In previous versions of the vue-firebase-auth-guard library, there was a pattern to transform or wrap the return Firebase auth object. This created a confusing pattern for developers unfamiliar with what the tool was doing, and created ambiguity between what Firebase Auth provided and what was available on our model.
We no longer transform or "wrap" the underlying firebase auth object. It is exposed directly and separately.

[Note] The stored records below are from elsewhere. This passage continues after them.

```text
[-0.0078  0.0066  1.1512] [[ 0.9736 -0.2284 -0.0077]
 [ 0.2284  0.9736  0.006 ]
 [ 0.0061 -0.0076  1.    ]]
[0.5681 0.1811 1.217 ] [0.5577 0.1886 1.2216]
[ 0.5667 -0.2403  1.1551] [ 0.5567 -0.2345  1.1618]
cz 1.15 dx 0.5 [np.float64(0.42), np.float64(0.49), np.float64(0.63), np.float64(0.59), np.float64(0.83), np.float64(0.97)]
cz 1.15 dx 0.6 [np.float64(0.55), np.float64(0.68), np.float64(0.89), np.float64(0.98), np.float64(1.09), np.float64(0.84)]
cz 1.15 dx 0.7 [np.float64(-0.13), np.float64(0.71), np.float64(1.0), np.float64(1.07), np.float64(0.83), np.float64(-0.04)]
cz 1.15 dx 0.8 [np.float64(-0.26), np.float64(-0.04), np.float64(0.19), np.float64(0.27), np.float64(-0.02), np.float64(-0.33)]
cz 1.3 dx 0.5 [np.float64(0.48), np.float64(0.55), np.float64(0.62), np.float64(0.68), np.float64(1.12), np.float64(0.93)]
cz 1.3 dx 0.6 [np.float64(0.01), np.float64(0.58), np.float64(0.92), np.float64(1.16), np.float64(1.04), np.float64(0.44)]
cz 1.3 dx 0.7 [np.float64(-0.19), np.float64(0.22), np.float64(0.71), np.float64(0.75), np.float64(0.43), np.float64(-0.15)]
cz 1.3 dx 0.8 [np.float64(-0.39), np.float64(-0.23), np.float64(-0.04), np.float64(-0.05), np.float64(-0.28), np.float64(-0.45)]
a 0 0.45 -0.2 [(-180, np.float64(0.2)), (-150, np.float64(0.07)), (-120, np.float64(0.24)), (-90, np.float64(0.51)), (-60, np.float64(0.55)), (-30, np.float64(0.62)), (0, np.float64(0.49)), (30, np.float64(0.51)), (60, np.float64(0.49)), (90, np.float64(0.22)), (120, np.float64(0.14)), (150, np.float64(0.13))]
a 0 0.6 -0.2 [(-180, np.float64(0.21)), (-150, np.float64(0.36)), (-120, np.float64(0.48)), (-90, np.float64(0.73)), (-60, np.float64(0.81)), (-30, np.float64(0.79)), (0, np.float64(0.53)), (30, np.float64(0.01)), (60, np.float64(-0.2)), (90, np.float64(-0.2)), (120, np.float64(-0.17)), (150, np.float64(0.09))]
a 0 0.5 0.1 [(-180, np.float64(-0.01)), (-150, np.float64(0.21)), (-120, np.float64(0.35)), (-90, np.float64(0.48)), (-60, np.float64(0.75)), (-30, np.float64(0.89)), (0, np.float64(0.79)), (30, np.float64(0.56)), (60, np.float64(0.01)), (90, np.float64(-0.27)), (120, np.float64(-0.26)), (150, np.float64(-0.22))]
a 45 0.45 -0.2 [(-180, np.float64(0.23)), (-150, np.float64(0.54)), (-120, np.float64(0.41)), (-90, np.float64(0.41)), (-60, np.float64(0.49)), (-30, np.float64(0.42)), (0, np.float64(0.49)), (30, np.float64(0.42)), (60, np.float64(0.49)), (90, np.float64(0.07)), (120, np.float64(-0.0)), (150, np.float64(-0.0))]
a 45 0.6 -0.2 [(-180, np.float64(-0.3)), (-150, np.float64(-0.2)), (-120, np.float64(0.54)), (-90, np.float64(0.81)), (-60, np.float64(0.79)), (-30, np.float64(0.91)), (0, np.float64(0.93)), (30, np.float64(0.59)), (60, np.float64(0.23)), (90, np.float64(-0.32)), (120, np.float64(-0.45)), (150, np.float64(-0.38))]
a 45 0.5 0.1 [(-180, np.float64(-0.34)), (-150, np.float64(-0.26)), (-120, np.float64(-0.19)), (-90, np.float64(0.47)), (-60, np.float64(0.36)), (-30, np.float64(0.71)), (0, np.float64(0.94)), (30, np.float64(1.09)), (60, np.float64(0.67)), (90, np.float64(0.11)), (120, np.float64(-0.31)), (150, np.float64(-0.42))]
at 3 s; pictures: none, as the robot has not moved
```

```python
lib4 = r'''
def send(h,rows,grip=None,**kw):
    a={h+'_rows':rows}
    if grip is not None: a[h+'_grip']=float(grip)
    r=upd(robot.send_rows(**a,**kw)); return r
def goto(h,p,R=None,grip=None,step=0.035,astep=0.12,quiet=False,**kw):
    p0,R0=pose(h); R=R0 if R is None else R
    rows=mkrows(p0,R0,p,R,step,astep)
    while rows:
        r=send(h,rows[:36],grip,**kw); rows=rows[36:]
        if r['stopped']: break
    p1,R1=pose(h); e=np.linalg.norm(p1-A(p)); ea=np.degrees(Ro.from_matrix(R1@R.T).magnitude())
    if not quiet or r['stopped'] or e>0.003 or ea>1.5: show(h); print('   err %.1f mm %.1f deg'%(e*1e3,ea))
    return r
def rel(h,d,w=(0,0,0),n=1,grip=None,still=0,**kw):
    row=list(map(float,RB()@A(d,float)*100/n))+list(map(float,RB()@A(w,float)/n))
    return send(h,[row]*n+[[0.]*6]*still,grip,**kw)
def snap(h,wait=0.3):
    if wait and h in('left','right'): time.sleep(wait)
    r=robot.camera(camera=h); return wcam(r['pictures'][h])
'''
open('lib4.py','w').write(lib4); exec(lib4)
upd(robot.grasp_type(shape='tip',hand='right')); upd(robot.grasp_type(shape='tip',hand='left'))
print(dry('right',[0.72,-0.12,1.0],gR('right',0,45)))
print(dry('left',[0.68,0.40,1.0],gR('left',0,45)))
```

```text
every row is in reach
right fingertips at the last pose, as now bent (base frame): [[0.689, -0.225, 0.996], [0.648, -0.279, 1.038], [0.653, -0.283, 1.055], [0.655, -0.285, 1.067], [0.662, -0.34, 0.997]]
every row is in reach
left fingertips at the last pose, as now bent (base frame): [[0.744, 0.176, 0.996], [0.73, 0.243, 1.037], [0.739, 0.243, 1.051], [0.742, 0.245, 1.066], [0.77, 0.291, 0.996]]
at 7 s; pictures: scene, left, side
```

We also move away from efforts to replicate, simplify, or wrap any features or data offered by Firebase Auth.
// Before
console.log("UID:", this.user.uid);
// After
console.log("UID:", this.user.authData.uid);
Instead of wrapping or transforming the user auth, we now affix a "model" to the "user" object returned by VueUserPlugin, like so:
// Before
Vue.use(VueUserPlugin, { auth: Firebase.auth(), transformer: (auth) => userAuthPlusModel });
// After
Vue.use(VueUserPlugin, { auth: Firebase.auth(), modelBuilder: (userAuth) => userModel });
To add more specificty and clarity, userLoaded has been changed to userModelChanged. So inside of calling components, you'll write your function like this now:
userModelChanged( user ) {
// Do something with the user
}
Likewise, this also means that when the user is logged out the model will be cleared and userModelChanged will be called to indicate the model is gone.
You can call onCheckedForSession with a callback that will execute right after the router has resolved to a new route based on the status of the user. This will usually mean the login is visible or the screen the user had initially typed into their browser will load if they're logged in.